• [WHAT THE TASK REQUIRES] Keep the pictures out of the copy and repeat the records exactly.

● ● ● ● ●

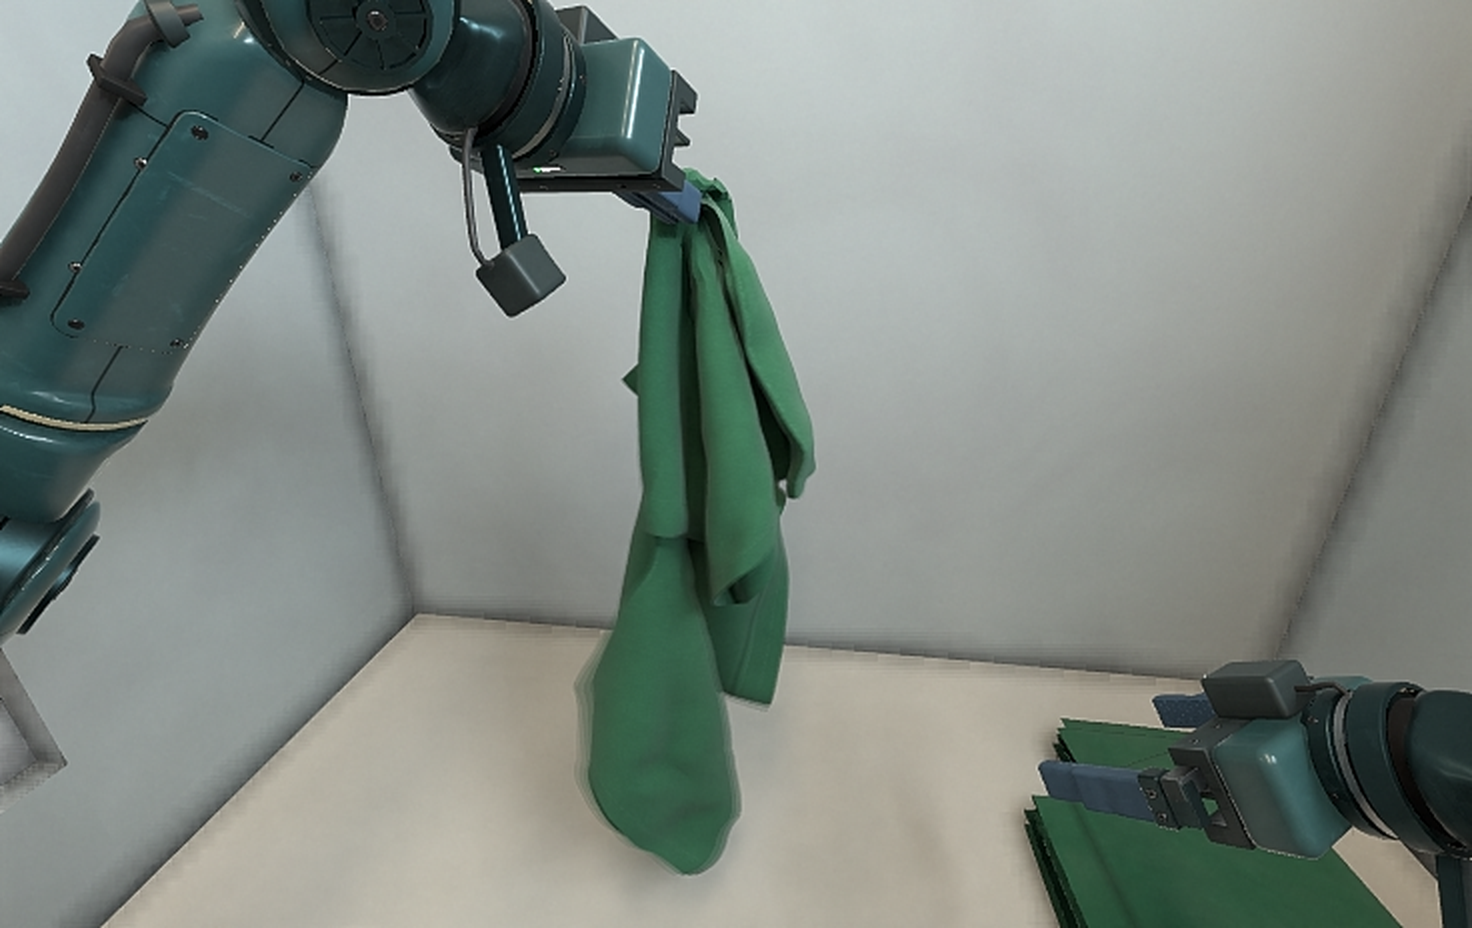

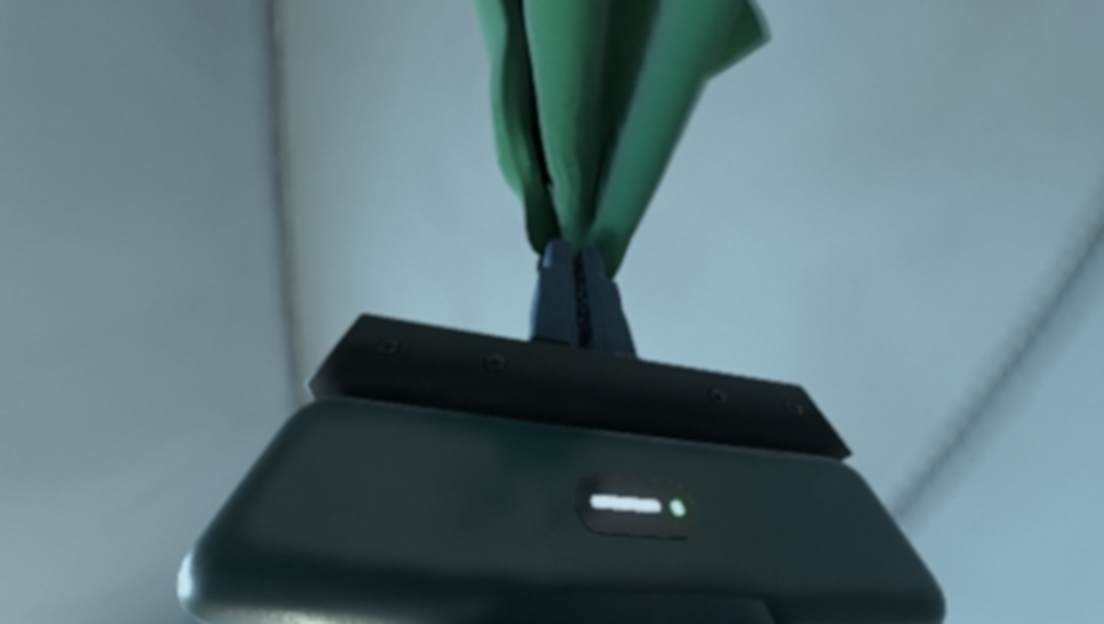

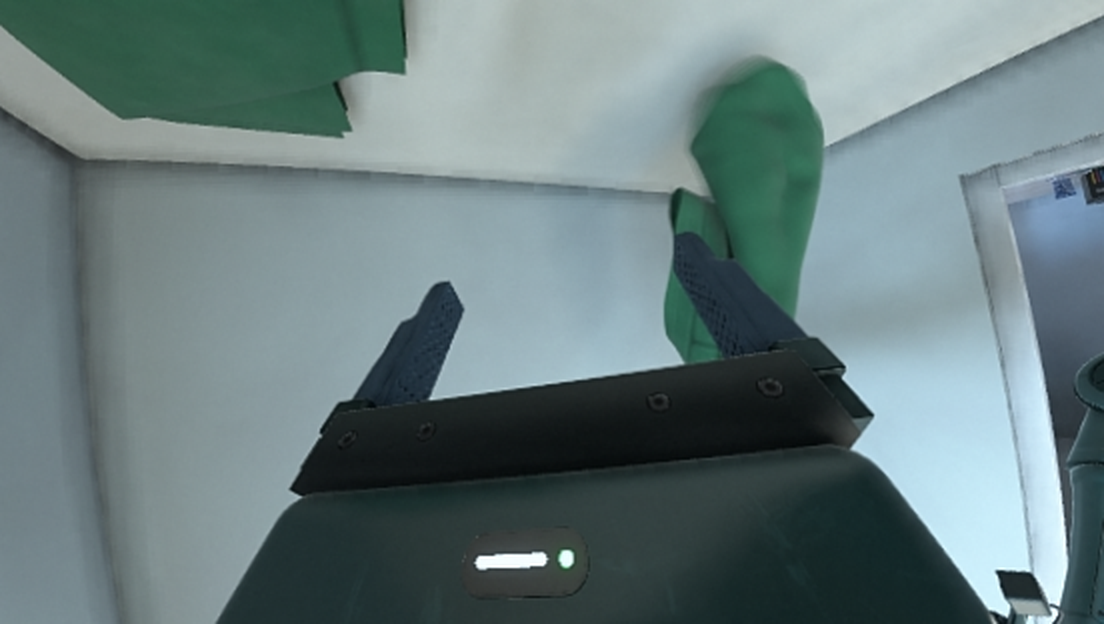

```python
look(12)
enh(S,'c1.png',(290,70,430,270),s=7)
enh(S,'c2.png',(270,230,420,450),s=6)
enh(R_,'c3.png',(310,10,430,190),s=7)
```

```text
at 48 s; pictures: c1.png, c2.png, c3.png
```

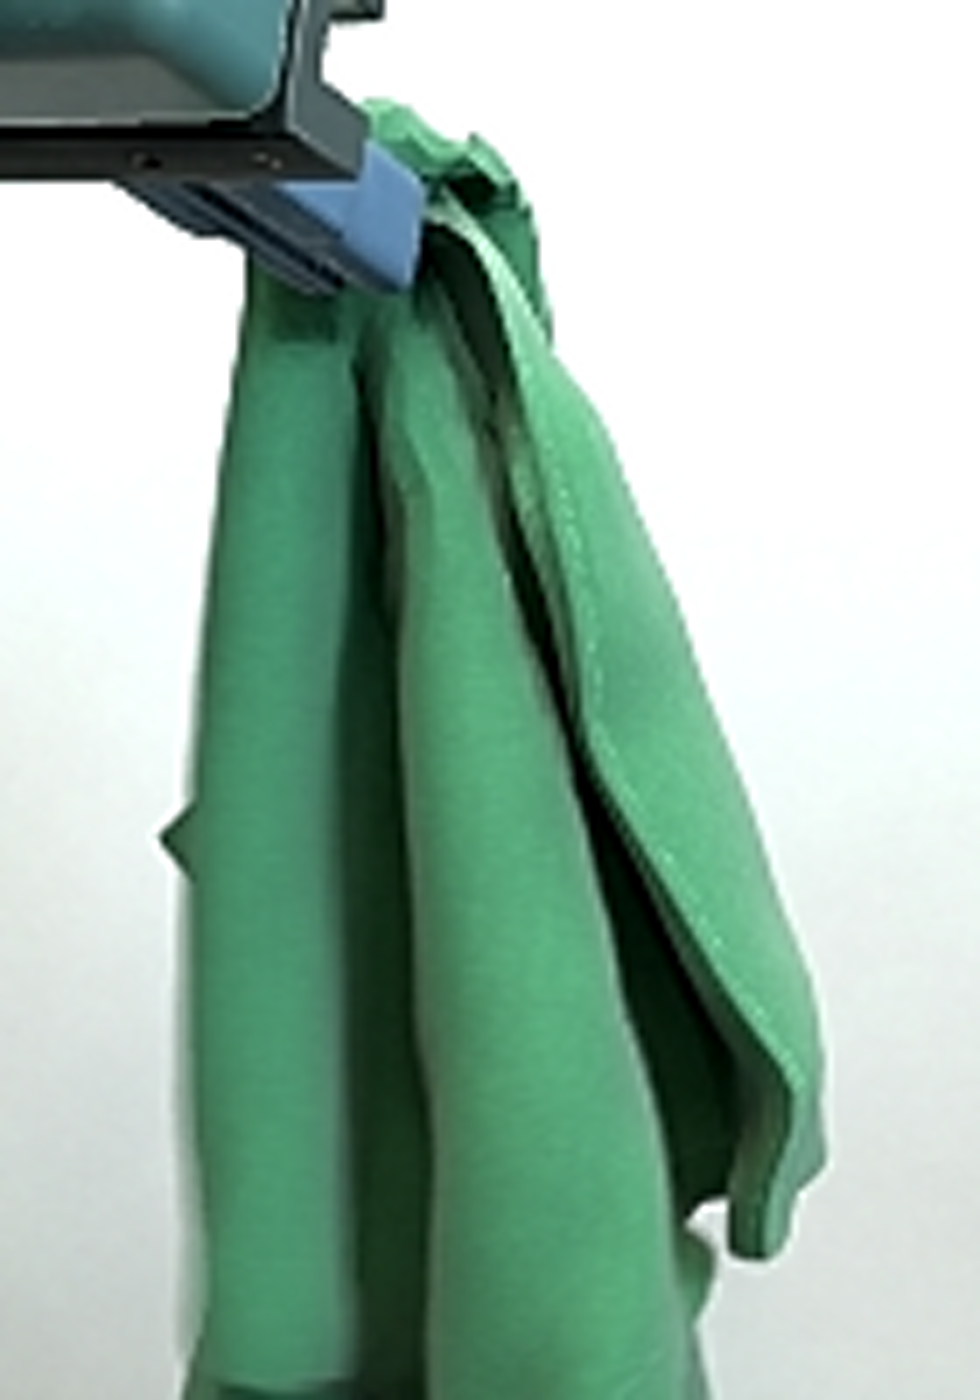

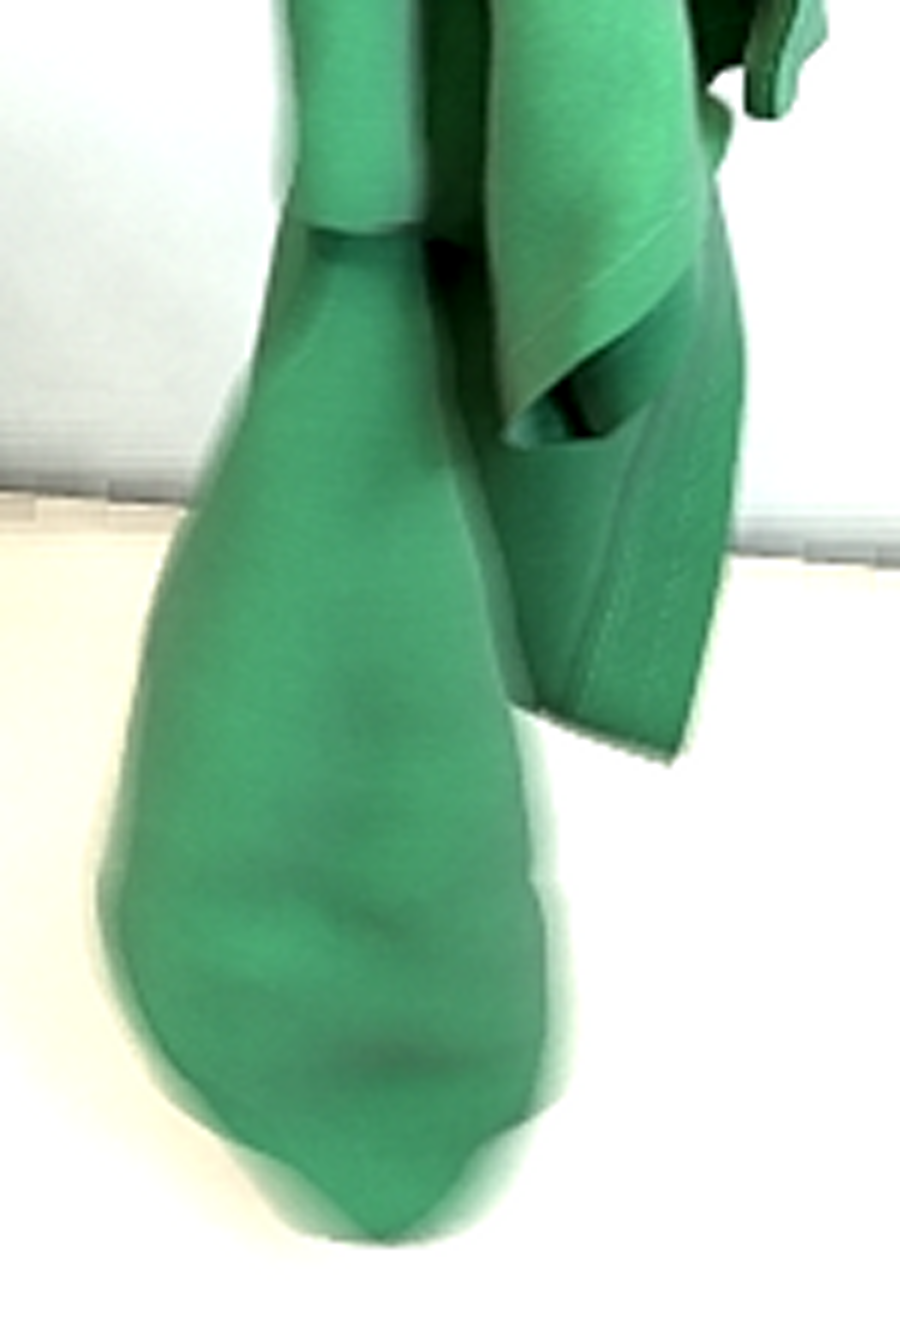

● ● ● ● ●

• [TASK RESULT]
```python
look(12)
enh(S,'c1.png',(290,70,430,270),s=7)
enh(S,'c2.png',(270,230,420,450),s=6)
enh(R_,'c3.png',(310,10,430,190),s=7)
```

```text
at 48 s; pictures: c1.png, c2.png, c3.png
```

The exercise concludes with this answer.